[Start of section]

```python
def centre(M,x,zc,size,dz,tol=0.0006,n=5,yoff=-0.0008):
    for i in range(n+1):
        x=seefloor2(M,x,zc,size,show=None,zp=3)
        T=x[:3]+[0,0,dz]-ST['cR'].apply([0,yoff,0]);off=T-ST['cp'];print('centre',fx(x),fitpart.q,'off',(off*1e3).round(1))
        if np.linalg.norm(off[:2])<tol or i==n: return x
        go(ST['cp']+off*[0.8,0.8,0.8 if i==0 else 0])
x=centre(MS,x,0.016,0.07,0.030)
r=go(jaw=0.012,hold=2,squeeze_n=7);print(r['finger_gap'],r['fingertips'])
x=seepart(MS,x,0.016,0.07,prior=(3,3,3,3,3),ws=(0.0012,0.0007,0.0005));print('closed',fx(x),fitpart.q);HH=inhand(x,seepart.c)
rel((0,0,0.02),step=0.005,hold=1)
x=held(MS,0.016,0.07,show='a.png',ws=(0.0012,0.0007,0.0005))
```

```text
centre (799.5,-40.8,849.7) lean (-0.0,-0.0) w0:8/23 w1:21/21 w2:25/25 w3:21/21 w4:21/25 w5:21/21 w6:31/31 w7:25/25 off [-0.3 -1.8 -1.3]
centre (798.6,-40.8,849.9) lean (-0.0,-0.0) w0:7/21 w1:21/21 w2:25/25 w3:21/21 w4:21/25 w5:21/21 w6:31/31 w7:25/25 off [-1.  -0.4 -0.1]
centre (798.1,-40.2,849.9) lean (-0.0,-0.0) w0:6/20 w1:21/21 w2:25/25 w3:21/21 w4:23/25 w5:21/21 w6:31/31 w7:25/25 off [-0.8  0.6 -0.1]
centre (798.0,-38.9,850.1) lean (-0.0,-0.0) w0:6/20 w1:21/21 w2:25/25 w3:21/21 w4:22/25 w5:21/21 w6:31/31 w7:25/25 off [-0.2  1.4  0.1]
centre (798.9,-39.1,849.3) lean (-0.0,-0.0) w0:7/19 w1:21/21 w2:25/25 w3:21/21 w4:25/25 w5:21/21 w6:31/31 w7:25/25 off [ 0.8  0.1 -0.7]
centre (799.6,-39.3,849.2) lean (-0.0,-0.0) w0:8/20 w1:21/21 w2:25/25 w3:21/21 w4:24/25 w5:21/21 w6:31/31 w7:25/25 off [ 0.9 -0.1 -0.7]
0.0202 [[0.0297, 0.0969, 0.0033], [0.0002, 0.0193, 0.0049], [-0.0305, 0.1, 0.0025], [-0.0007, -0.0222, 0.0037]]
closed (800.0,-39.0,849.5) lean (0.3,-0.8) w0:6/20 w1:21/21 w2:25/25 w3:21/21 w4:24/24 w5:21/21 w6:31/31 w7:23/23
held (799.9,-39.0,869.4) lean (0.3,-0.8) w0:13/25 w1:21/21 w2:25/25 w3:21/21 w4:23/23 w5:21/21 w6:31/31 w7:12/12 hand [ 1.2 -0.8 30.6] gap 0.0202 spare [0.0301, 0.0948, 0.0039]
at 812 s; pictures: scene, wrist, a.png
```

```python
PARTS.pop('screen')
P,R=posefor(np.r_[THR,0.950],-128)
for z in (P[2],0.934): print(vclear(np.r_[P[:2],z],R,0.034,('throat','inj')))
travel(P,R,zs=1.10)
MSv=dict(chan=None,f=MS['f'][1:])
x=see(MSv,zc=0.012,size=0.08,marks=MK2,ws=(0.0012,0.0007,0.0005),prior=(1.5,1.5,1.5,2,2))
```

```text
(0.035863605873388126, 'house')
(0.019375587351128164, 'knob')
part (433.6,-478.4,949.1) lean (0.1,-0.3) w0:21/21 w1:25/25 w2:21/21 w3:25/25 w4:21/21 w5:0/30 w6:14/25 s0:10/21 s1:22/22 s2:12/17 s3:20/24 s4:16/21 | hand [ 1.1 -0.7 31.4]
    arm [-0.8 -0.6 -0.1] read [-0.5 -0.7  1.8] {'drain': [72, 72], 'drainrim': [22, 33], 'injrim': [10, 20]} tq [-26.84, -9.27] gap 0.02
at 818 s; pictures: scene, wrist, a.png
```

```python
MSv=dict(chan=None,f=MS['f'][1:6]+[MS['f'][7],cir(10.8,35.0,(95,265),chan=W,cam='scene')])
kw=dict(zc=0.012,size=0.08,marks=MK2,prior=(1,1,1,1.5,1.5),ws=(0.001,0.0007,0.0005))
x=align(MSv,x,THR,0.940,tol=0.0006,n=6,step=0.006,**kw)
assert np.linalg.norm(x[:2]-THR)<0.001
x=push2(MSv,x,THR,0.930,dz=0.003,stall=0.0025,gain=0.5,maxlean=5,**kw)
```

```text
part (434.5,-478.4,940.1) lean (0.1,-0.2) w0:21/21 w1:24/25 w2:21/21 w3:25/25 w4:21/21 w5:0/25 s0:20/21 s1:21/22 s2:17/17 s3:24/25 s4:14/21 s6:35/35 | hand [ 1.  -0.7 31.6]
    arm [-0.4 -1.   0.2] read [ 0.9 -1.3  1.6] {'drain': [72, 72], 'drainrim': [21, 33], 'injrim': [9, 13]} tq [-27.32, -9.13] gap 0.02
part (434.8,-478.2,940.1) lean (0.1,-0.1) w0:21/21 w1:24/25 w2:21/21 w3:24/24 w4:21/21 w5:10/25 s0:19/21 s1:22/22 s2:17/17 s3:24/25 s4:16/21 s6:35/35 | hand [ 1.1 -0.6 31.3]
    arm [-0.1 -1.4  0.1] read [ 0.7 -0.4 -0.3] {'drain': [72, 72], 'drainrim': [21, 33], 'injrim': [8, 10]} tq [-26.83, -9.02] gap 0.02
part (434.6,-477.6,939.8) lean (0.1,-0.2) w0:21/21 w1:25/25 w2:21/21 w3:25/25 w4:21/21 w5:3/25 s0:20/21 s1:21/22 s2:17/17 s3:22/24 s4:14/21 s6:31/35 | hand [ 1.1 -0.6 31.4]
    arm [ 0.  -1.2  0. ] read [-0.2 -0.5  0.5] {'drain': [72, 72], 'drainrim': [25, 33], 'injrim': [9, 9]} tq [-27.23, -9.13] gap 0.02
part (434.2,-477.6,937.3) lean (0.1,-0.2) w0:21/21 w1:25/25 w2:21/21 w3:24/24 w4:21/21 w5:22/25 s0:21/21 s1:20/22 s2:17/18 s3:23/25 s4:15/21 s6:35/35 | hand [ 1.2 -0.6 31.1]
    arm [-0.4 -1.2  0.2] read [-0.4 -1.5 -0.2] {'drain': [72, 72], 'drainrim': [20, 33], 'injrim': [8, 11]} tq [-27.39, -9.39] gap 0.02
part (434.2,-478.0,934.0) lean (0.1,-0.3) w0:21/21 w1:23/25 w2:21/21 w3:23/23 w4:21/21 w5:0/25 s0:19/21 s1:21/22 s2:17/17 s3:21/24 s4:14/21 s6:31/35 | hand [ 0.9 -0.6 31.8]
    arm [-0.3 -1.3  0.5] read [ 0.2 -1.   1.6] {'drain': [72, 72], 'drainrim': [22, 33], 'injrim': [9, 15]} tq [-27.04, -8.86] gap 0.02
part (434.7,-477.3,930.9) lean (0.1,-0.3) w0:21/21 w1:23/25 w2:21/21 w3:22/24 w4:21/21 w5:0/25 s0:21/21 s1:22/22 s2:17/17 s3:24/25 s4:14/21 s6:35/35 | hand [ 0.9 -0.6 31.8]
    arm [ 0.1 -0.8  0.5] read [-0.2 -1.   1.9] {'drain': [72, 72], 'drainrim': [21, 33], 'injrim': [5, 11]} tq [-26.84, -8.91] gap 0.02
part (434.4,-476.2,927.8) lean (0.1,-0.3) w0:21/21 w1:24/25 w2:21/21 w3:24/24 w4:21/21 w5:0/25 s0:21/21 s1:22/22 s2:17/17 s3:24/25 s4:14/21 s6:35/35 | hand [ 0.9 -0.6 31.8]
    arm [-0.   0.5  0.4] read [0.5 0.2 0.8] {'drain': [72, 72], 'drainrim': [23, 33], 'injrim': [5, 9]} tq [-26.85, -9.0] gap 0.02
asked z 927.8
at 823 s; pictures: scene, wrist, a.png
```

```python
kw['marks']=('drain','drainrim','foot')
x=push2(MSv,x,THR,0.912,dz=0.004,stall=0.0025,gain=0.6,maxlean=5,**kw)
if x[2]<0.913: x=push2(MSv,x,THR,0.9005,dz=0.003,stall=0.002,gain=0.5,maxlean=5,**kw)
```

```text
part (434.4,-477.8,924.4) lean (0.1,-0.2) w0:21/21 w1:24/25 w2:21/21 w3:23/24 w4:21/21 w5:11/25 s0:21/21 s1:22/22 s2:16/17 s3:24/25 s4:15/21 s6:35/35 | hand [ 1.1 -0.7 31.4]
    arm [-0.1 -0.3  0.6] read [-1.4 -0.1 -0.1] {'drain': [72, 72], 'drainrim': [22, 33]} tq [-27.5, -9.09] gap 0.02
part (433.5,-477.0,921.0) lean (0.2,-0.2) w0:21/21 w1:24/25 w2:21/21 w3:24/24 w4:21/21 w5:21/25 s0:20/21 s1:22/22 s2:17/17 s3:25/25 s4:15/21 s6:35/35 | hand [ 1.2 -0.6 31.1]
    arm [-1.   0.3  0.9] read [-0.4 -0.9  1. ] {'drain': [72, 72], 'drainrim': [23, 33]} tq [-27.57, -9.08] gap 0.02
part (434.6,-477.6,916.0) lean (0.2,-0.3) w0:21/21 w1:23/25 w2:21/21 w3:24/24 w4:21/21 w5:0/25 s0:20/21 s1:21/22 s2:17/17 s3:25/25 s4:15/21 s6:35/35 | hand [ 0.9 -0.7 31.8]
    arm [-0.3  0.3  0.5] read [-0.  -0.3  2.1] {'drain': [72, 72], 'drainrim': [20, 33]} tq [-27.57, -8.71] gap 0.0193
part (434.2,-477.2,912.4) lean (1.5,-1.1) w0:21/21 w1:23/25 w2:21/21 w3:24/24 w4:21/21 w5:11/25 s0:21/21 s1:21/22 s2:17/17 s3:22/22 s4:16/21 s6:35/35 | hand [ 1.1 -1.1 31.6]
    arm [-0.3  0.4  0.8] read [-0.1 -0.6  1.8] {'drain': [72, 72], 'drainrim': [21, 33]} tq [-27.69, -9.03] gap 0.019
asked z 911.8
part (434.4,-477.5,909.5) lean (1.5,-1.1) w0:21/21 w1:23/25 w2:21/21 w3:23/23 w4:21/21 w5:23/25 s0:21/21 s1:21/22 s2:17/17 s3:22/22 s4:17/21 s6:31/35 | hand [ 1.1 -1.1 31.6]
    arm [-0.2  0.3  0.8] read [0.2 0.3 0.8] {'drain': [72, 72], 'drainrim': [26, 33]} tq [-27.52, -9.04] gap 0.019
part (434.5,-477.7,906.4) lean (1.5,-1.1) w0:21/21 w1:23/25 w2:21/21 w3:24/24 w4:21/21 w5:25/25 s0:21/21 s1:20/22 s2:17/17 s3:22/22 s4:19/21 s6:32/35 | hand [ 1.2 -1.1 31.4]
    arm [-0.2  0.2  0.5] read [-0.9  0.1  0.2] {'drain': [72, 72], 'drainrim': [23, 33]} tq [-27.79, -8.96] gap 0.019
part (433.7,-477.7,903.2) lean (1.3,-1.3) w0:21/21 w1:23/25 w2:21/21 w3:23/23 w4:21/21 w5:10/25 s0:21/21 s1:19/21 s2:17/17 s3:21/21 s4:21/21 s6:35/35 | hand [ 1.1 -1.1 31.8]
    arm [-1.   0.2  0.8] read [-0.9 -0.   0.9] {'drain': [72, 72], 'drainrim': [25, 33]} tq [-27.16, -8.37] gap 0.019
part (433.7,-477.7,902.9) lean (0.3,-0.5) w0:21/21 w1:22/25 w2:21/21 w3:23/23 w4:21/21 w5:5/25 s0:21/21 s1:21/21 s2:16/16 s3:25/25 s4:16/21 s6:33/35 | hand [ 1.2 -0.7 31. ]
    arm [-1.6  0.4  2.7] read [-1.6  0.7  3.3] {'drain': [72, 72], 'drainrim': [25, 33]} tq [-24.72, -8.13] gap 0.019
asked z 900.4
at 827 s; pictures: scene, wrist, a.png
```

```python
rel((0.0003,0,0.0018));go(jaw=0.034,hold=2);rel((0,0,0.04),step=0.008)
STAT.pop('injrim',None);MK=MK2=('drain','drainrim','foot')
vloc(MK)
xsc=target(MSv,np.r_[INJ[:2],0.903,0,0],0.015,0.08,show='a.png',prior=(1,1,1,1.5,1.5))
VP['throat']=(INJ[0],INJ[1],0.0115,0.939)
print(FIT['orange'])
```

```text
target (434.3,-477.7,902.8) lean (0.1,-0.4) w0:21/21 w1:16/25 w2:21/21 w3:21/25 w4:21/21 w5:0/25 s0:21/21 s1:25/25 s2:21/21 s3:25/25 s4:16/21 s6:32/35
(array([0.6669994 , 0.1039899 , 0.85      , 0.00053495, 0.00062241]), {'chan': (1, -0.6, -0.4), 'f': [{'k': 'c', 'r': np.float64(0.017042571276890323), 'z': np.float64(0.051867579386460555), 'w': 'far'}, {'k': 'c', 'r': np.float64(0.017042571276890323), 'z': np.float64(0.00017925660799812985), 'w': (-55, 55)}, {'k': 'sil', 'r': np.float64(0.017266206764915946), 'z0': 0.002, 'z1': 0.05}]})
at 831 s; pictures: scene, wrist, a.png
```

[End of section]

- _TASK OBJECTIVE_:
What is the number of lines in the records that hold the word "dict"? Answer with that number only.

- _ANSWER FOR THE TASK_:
3